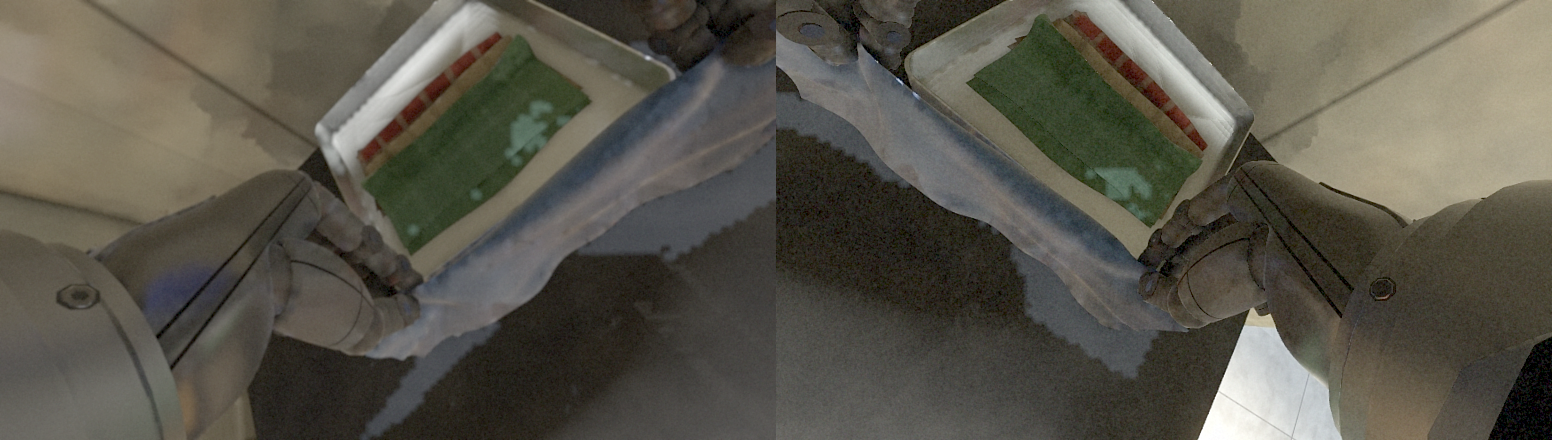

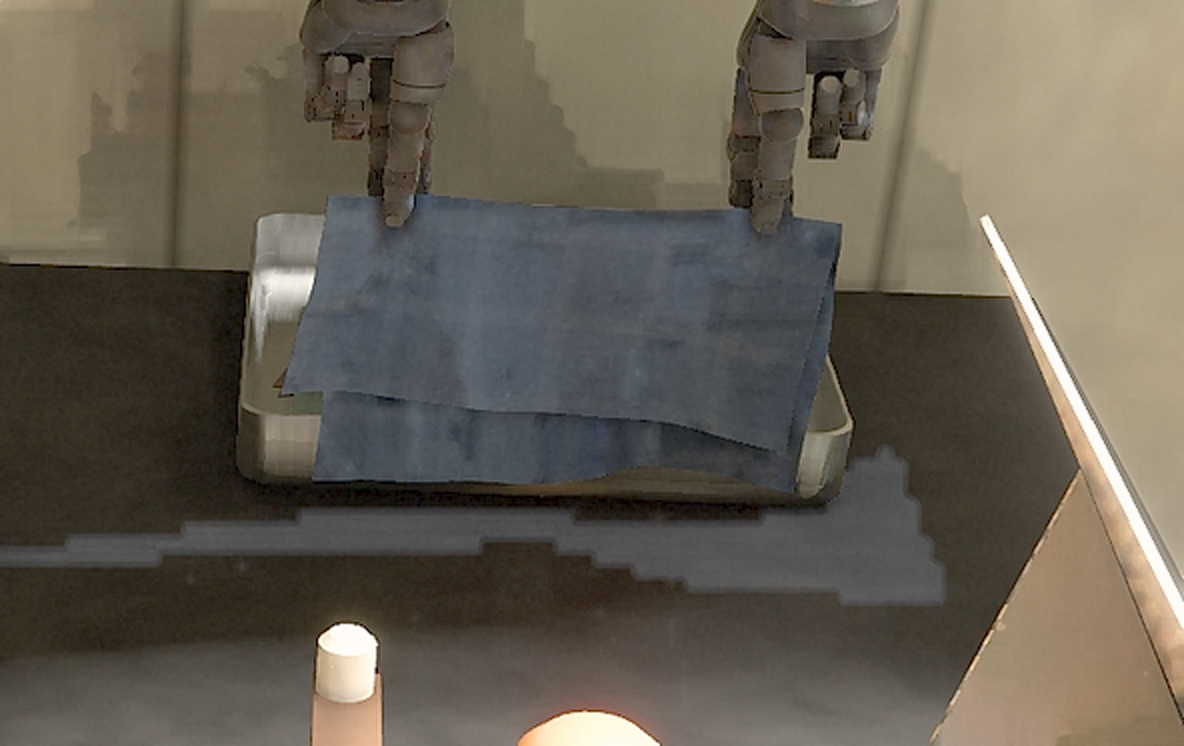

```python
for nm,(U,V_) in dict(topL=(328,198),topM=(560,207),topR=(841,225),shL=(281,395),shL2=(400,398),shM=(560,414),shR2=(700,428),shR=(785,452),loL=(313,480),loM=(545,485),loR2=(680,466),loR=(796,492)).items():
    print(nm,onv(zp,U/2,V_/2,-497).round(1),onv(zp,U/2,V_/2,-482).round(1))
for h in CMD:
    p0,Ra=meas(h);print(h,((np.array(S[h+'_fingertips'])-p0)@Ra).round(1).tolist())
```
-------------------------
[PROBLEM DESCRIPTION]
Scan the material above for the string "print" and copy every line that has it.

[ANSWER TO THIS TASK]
    print(nm,onv(zp,U/2,V_/2,-497).round(1),onv(zp,U/2,V_/2,-482).round(1))
    p0,Ra=meas(h);print(h,((np.array(S[h+'_fingertips'])-p0)@Ra).round(1).tolist())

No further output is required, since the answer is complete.